Common use cases include:

  • Constant-feature removal — with the default threshold=0.0 any feature that takes the same value in every training sample is dropped.
  • Near-constant-feature removal — for binary features, a threshold of p * (1 - p) drops features that are True in fewer than a fraction p of samples (e.g. threshold=0.8 * 0.2 = 0.16 removes features that are True in less than 20 % of samples).
  • Pre-filtering before expensive selectors — quickly reducing dimensionality before applying supervised selection methods such as SelectKBest or RFECV.

References

Parameters

threshold : number, default=0.0
Features with a variance lower than this threshold will be removed.

Methods

get_output_type(self, column_name: str = None) -> DashAI.back.types.dashai_data_type.DashAIDataType

Defined on VarianceThreshold

Return the DashAI data type produced by this converter for a column.

Parameters

column_name : str, optional
Not used; all output columns share the same type. Defaults to None.

Returns

DashAIDataType
A Float type backed by pyarrow.float64().

changes_row_count(self) -> 'bool'

Defined on BaseConverter

Indicate whether this converter changes the number of dataset rows.

Returns

bool
True if the converter may add or remove rows, False otherwise.

fit(self, x: 'DashAIDataset', y: Optional[ForwardRef('DashAIDataset')] = None) -> DashAI.back.converters.base_converter.BaseConverter

Defined on SklearnWrapper

Fit the scikit-learn transformer to the data.

Parameters

x : DashAIDataset
The input dataset to fit the transformer on.
y : DashAIDataset, optional
Target values for supervised transformers. Defaults to None.

Returns

BaseConverter
The fitted transformer instance (self).

get_metadata(cls) -> 'Dict[str, Any]'

Defined on BaseConverter

Get metadata for the converter, used by the DashAI frontend.

Parameters

cls : type
The converter class (injected automatically by Python for classmethods).

Returns

Dict[str, Any]
Dictionary containing display name, short description, image preview path, category, icon, color, and whether the converter is supervised.

get_schema(cls) -> dict

Defined on ConfigObject

Generates the component related Json Schema.

Returns

dict
Dictionary representing the Json Schema of the component.
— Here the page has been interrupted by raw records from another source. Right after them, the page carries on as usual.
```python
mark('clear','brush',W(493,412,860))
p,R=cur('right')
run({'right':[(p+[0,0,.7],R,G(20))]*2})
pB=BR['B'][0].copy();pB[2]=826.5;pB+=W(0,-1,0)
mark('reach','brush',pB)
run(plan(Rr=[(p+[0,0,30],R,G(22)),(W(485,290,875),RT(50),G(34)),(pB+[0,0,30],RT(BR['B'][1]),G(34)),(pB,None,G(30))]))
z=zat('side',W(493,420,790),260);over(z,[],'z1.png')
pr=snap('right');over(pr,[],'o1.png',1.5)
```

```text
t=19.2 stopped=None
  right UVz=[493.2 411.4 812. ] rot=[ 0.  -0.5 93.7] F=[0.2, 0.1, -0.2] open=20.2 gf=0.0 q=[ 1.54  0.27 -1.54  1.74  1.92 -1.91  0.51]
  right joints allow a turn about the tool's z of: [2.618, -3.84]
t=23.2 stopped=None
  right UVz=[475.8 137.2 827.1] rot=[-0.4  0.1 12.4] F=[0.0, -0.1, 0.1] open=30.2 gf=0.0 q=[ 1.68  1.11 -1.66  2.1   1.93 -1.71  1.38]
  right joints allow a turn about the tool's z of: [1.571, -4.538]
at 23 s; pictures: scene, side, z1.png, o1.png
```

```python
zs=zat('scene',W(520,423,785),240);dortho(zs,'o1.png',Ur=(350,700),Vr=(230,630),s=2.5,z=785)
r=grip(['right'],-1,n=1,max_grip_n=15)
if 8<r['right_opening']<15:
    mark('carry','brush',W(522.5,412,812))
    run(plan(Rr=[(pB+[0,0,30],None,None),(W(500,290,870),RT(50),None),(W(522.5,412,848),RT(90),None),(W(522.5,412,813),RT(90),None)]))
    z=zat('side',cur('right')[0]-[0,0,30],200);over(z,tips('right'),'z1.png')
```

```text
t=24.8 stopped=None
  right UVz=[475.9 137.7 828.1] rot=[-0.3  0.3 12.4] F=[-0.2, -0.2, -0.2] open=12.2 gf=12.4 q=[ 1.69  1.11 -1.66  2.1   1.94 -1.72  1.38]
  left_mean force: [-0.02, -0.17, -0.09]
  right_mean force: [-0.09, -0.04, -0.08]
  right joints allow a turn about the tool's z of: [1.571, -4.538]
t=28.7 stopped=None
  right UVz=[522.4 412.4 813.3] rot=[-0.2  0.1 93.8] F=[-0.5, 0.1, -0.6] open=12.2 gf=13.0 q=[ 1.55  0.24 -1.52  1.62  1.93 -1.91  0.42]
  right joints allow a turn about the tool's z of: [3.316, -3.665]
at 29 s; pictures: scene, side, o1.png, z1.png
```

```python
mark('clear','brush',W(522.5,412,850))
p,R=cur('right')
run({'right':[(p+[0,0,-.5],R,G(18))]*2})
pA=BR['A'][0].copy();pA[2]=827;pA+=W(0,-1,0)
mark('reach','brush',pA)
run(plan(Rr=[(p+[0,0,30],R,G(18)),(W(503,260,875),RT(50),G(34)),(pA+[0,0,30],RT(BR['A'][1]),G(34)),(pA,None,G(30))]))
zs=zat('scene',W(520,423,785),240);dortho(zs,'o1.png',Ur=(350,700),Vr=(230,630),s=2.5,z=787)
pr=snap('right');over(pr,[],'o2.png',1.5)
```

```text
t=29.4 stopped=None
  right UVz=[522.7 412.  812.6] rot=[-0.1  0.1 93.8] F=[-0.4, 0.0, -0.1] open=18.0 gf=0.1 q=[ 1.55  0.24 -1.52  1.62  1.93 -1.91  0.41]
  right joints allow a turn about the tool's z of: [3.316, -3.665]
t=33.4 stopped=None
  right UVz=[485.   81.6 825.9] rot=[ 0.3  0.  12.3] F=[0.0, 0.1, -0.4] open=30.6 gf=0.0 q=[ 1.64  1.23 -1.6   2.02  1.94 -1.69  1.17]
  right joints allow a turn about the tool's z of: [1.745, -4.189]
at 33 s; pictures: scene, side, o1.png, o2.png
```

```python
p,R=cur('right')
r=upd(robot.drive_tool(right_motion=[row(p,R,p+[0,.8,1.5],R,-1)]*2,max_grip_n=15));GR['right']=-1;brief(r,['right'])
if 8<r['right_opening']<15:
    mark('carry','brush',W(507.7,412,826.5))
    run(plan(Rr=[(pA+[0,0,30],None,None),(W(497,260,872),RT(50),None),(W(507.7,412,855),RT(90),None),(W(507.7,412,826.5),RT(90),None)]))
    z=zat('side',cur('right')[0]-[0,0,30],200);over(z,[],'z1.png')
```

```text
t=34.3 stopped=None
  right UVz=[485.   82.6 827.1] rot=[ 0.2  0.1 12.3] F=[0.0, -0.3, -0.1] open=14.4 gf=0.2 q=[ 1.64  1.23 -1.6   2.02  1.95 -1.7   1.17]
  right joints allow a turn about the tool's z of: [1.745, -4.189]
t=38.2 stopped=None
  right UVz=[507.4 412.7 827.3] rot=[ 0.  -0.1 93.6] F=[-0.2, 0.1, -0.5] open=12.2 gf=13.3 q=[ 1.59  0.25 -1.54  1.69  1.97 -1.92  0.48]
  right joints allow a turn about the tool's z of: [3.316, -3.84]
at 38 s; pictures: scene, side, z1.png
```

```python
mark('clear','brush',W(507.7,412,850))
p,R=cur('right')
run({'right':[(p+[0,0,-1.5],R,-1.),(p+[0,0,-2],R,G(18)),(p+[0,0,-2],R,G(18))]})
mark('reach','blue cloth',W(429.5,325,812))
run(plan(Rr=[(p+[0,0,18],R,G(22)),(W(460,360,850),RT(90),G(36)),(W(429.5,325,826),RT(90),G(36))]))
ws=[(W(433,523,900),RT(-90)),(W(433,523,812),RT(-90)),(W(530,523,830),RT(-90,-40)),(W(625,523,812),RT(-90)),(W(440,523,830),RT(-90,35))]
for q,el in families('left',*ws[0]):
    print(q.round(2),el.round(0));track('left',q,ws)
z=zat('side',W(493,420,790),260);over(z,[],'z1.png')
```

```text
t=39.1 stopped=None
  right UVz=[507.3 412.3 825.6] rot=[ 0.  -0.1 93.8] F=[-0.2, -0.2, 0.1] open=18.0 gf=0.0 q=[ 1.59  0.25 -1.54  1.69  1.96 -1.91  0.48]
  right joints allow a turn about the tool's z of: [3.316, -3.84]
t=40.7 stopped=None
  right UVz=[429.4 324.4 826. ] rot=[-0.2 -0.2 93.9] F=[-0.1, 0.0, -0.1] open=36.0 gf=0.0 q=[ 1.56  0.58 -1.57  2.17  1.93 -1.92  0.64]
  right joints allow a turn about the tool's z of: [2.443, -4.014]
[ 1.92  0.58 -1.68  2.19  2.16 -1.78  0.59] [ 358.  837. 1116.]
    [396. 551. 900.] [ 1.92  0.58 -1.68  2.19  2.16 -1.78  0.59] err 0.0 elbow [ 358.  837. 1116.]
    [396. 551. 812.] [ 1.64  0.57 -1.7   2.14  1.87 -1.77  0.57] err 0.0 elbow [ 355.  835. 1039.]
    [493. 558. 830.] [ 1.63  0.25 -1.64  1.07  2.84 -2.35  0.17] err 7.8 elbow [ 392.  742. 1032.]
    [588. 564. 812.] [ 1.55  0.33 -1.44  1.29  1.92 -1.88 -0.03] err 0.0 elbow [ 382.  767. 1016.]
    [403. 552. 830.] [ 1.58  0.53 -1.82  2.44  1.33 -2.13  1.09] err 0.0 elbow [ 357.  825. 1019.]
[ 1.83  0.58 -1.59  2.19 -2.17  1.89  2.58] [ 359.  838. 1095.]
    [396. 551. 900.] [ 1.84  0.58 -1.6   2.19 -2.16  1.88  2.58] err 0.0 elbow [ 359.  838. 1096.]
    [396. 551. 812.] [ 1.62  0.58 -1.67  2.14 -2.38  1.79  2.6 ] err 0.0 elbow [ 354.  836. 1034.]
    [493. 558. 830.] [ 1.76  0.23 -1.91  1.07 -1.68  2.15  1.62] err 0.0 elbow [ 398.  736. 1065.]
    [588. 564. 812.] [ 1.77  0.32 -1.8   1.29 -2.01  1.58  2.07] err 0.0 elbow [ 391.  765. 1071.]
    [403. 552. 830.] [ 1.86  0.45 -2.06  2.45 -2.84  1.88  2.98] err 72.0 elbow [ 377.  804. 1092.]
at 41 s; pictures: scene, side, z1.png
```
transform(self, x: 'DashAIDataset', y: Optional[ForwardRef('DashAIDataset')] = None) -> 'DashAIDataset'

Defined on SklearnWrapper

Transform the data using the fitted scikit-learn transformer.

Parameters

x : DashAIDataset
The input dataset to transform.
y : DashAIDataset, optional
Not used. Present for API consistency. Defaults to None.

Returns

DashAIDataset
The transformed dataset with updated DashAI column types.

validate_and_transform(self, raw_data: dict) -> dict

Defined on ConfigObject

It takes the data given by the user to initialize the model and returns it with all the objects that the model needs to work.

Parameters

raw_data : dict
A dictionary with the data provided by the user to initialize the model.

Returns

dict
A validated dictionary with the necessary objects.